Hallmark then sued Clipper in federal court, alleging that Clipper had
misappropriated Hallmark’s trade secrets to acquire and manage RPG in violation of
MUTSA. A jury agreed with Hallmark and awarded it $21.3 million in compensatory
damages and $10 million in punitive damages. After the verdict, Clipper moved for
judgment as a matter of law, asserting that the jury lacked sufficient evidence from
which to conclude that Hallmark’s PowerPoint presentations constituted trade secrets
under MUTSA, that the verdict gave Hallmark a second recovery for a single injury,
and that the punitive damages assessed against Clipper were inconsistent with
Missouri law and due process.

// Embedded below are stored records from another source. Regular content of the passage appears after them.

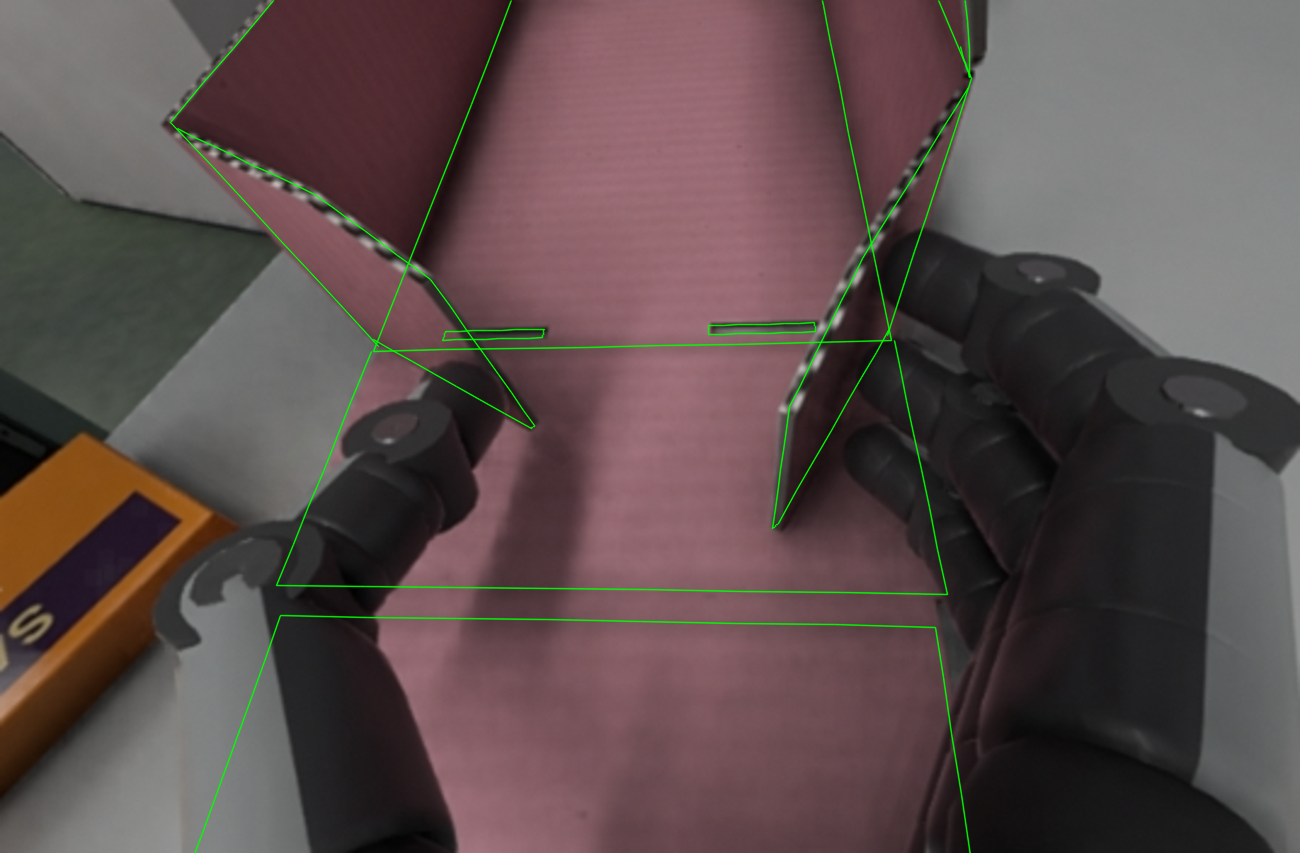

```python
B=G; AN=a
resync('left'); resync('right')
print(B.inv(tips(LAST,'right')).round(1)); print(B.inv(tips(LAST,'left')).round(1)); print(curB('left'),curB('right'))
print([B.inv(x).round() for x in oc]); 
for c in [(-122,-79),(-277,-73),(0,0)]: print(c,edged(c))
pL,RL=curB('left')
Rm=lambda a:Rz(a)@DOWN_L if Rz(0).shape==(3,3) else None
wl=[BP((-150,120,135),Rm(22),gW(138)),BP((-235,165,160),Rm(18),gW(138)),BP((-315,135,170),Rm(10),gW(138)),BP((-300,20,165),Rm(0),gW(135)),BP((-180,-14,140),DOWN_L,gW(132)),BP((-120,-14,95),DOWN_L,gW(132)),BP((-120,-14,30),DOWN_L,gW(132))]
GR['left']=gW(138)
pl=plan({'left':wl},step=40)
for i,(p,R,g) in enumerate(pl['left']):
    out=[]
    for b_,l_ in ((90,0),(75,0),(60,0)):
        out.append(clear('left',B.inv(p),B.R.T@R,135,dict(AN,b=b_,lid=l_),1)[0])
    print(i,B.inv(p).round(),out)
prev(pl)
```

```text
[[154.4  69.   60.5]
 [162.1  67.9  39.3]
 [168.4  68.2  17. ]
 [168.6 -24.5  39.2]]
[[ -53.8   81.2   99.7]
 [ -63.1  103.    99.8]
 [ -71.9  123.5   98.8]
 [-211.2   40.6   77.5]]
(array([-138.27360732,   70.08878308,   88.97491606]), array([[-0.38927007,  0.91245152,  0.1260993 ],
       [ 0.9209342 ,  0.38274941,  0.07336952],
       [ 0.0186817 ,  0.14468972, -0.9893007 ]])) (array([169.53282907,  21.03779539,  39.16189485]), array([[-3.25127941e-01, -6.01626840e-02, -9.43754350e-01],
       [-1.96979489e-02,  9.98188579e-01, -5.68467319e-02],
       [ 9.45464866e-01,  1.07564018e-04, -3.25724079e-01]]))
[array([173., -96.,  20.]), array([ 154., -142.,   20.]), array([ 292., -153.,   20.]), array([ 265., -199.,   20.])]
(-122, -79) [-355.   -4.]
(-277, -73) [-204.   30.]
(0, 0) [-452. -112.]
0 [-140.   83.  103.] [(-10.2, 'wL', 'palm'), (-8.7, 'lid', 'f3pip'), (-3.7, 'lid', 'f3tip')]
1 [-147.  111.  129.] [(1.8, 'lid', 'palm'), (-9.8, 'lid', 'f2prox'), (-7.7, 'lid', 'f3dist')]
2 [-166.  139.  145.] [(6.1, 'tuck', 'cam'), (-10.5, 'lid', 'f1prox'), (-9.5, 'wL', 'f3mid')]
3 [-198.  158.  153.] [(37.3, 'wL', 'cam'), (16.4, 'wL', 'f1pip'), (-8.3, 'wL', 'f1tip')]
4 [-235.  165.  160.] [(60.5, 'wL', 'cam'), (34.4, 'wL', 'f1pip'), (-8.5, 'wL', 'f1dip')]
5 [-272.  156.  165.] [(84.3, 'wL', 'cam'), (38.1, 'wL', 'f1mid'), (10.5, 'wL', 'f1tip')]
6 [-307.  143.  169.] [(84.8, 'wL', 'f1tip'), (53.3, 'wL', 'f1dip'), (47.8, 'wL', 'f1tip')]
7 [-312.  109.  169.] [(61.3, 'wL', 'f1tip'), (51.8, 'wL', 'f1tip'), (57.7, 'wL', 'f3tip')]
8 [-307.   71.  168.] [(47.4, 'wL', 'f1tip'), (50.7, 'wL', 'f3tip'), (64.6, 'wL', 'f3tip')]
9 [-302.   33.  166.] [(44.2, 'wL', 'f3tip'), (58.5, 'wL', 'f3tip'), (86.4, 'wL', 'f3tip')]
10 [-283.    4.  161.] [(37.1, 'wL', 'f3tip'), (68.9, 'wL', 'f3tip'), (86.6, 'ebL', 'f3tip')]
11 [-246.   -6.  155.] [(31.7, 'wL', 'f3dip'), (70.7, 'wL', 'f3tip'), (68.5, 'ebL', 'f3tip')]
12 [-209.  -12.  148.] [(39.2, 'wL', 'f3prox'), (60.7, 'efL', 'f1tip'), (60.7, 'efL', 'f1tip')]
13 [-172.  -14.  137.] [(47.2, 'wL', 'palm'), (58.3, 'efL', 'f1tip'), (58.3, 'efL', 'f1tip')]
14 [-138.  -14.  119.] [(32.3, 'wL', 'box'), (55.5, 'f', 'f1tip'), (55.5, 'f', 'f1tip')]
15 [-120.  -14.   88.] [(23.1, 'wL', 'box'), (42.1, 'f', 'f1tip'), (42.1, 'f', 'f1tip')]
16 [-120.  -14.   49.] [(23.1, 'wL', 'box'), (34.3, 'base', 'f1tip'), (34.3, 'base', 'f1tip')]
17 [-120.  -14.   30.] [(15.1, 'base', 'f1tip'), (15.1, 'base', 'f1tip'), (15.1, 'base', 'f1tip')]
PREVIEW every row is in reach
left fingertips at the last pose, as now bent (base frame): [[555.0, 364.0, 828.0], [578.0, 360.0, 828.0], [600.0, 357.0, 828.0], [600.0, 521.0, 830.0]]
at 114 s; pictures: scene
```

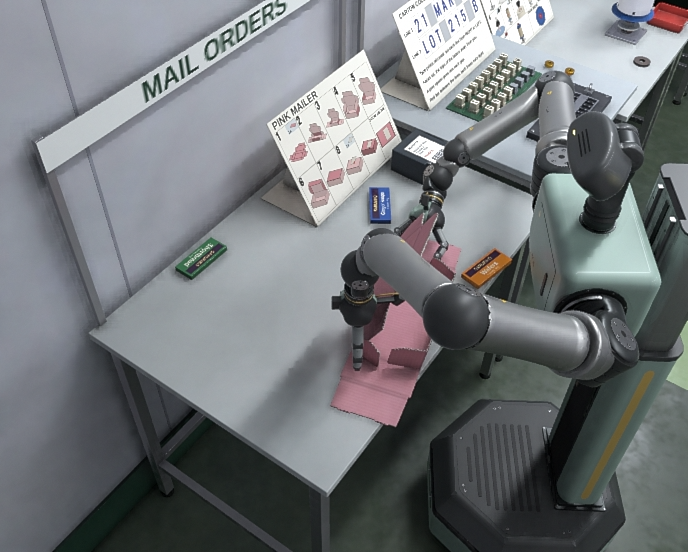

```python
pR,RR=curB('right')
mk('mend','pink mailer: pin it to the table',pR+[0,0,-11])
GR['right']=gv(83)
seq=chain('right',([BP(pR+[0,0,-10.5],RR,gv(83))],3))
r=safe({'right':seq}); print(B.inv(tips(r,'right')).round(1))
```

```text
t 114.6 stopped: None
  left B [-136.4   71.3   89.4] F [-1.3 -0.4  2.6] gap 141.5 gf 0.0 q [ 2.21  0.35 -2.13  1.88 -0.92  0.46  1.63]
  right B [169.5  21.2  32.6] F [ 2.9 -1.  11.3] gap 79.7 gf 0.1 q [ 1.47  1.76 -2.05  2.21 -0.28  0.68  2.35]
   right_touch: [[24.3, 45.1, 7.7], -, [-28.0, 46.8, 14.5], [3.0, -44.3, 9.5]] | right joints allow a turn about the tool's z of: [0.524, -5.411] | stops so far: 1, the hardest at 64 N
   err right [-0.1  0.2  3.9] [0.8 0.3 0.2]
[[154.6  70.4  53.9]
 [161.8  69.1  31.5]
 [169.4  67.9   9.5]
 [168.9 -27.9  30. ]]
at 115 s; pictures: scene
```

After the court denied that motion, Clipper moved to
alter or amend the judgment under Federal Rule of Civil Procedure 59(e), asserting
that under Missouri’s settlement offset statute, see Mo. Rev. Stat. § 537.060, the jury
verdict should be offset by the amount of Hallmark’s settlement with Monitor. The
district court denied that motion as well, and Clipper appealed both post-verdict
rulings.
II.
The parties present three issues on appeal: first, whether the jury correctly
found that Hallmark’s PowerPoint presentations constituted trade secrets under
MUTSA; second, whether the jury verdict gave Hallmark a double recovery; and
third, whether the imposition of punitive damages against Clipper is permissible
under Missouri law and the Due Process Clause.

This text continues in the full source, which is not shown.